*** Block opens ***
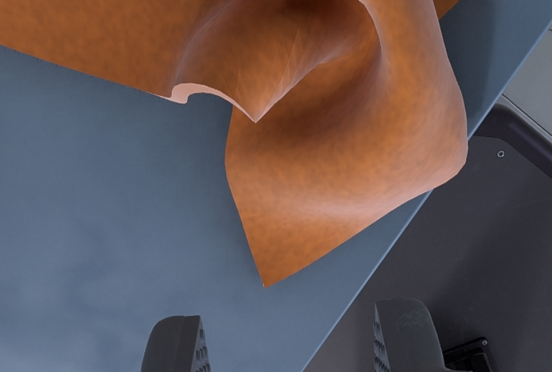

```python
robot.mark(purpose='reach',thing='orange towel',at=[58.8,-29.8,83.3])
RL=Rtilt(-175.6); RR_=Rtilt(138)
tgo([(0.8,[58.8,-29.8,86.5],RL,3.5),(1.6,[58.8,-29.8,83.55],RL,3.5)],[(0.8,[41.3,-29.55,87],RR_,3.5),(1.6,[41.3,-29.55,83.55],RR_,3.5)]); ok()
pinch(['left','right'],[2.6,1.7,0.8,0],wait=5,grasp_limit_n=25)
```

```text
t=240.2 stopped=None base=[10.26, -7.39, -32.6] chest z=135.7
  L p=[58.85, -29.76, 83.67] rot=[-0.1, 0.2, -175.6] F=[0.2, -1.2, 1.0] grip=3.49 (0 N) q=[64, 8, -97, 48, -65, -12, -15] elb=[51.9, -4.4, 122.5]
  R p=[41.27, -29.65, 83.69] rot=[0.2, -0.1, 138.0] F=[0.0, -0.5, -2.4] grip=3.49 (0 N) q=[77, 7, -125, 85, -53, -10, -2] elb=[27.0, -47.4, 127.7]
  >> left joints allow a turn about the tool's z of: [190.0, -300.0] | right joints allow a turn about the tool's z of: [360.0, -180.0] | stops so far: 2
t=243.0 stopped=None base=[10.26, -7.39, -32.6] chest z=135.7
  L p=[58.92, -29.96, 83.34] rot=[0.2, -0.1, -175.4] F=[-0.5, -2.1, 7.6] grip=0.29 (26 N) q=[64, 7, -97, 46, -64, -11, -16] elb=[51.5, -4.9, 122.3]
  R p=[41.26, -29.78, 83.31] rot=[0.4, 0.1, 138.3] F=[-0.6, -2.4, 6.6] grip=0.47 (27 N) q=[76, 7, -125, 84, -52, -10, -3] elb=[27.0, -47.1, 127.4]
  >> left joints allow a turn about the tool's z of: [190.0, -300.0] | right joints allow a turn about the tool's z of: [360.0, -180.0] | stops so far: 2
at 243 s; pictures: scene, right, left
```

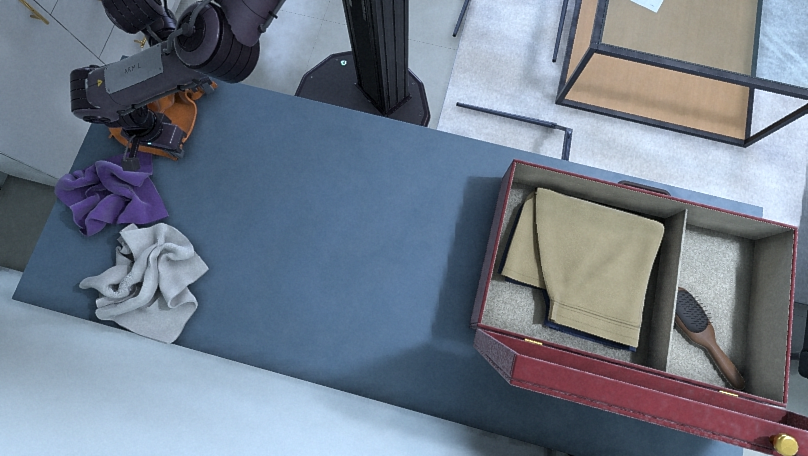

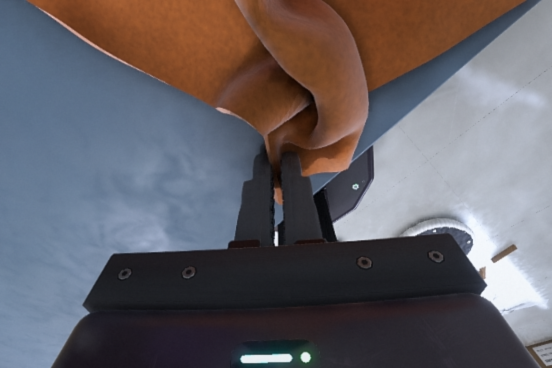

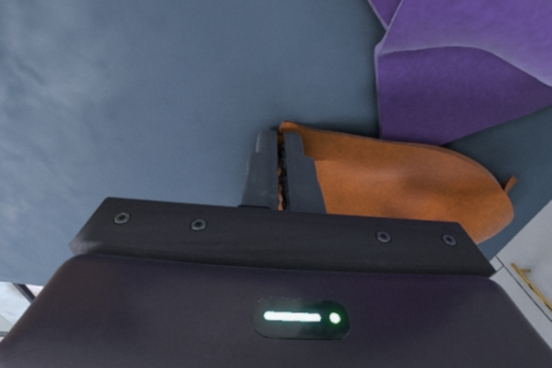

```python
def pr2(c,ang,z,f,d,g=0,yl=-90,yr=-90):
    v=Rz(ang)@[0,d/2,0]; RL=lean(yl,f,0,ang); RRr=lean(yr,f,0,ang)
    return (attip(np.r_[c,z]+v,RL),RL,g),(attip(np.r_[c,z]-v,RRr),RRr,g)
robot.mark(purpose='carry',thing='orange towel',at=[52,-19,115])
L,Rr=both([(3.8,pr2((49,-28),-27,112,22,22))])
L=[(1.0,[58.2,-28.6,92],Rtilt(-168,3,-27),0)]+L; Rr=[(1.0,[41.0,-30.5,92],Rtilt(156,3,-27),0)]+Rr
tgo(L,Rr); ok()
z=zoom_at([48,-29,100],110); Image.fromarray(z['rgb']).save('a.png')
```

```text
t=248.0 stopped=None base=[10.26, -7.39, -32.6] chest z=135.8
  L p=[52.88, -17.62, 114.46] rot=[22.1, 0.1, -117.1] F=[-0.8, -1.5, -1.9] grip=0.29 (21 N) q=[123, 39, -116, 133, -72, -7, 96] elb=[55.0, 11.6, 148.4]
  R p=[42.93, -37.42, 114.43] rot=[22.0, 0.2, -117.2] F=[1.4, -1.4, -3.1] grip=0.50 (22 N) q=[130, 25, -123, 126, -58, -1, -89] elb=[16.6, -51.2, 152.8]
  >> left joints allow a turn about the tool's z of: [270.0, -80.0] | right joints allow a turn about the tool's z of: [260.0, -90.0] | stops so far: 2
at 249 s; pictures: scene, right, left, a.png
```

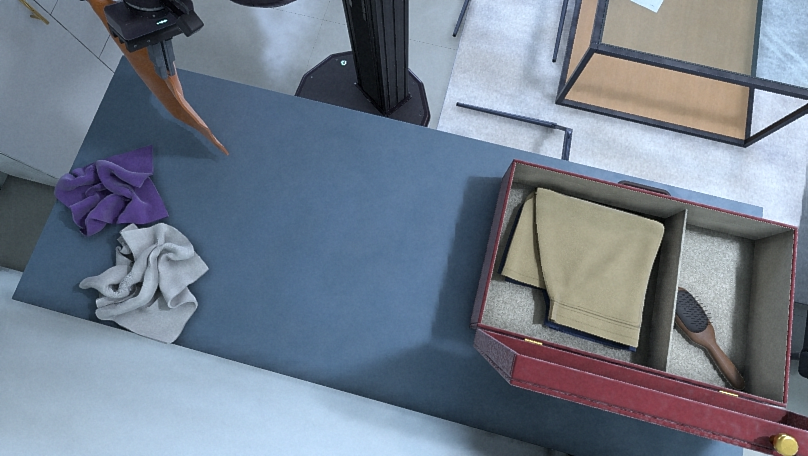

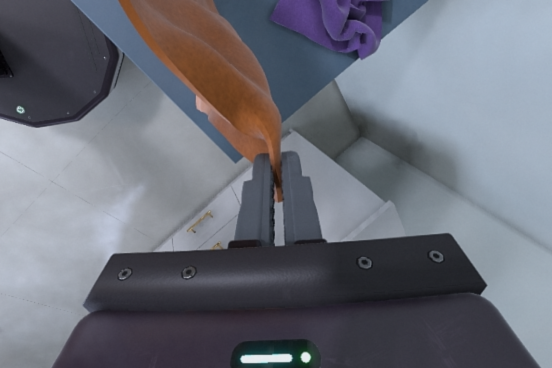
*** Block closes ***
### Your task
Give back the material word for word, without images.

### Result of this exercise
```python
robot.mark(purpose='reach',thing='orange towel',at=[58.8,-29.8,83.3])
RL=Rtilt(-175.6); RR_=Rtilt(138)
tgo([(0.8,[58.8,-29.8,86.5],RL,3.5),(1.6,[58.8,-29.8,83.55],RL,3.5)],[(0.8,[41.3,-29.55,87],RR_,3.5),(1.6,[41.3,-29.55,83.55],RR_,3.5)]); ok()
pinch(['left','right'],[2.6,1.7,0.8,0],wait=5,grasp_limit_n=25)
```

```text
t=240.2 stopped=None base=[10.26, -7.39, -32.6] chest z=135.7
  L p=[58.85, -29.76, 83.67] rot=[-0.1, 0.2, -175.6] F=[0.2, -1.2, 1.0] grip=3.49 (0 N) q=[64, 8, -97, 48, -65, -12, -15] elb=[51.9, -4.4, 122.5]
  R p=[41.27, -29.65, 83.69] rot=[0.2, -0.1, 138.0] F=[0.0, -0.5, -2.4] grip=3.49 (0 N) q=[77, 7, -125, 85, -53, -10, -2] elb=[27.0, -47.4, 127.7]
  >> left joints allow a turn about the tool's z of: [190.0, -300.0] | right joints allow a turn about the tool's z of: [360.0, -180.0] | stops so far: 2
t=243.0 stopped=None base=[10.26, -7.39, -32.6] chest z=135.7
  L p=[58.92, -29.96, 83.34] rot=[0.2, -0.1, -175.4] F=[-0.5, -2.1, 7.6] grip=0.29 (26 N) q=[64, 7, -97, 46, -64, -11, -16] elb=[51.5, -4.9, 122.3]
  R p=[41.26, -29.78, 83.31] rot=[0.4, 0.1, 138.3] F=[-0.6, -2.4, 6.6] grip=0.47 (27 N) q=[76, 7, -125, 84, -52, -10, -3] elb=[27.0, -47.1, 127.4]
  >> left joints allow a turn about the tool's z of: [190.0, -300.0] | right joints allow a turn about the tool's z of: [360.0, -180.0] | stops so far: 2
at 243 s; pictures: scene, right, left
```




```python
def pr2(c,ang,z,f,d,g=0,yl=-90,yr=-90):
    v=Rz(ang)@[0,d/2,0]; RL=lean(yl,f,0,ang); RRr=lean(yr,f,0,ang)
    return (attip(np.r_[c,z]+v,RL),RL,g),(attip(np.r_[c,z]-v,RRr),RRr,g)
robot.mark(purpose='carry',thing='orange towel',at=[52,-19,115])
L,Rr=both([(3.8,pr2((49,-28),-27,112,22,22))])
L=[(1.0,[58.2,-28.6,92],Rtilt(-168,3,-27),0)]+L; Rr=[(1.0,[41.0,-30.5,92],Rtilt(156,3,-27),0)]+Rr
tgo(L,Rr); ok()
z=zoom_at([48,-29,100],110); Image.fromarray(z['rgb']).save('a.png')
```

```text
t=248.0 stopped=None base=[10.26, -7.39, -32.6] chest z=135.8
  L p=[52.88, -17.62, 114.46] rot=[22.1, 0.1, -117.1] F=[-0.8, -1.5, -1.9] grip=0.29 (21 N) q=[123, 39, -116, 133, -72, -7, 96] elb=[55.0, 11.6, 148.4]
  R p=[42.93, -37.42, 114.43] rot=[22.0, 0.2, -117.2] F=[1.4, -1.4, -3.1] grip=0.50 (22 N) q=[130, 25, -123, 126, -58, -1, -89] elb=[16.6, -51.2, 152.8]
  >> left joints allow a turn about the tool's z of: [270.0, -80.0] | right joints allow a turn about the tool's z of: [260.0, -90.0] | stops so far: 2
at 249 s; pictures: scene, right, left, a.png
```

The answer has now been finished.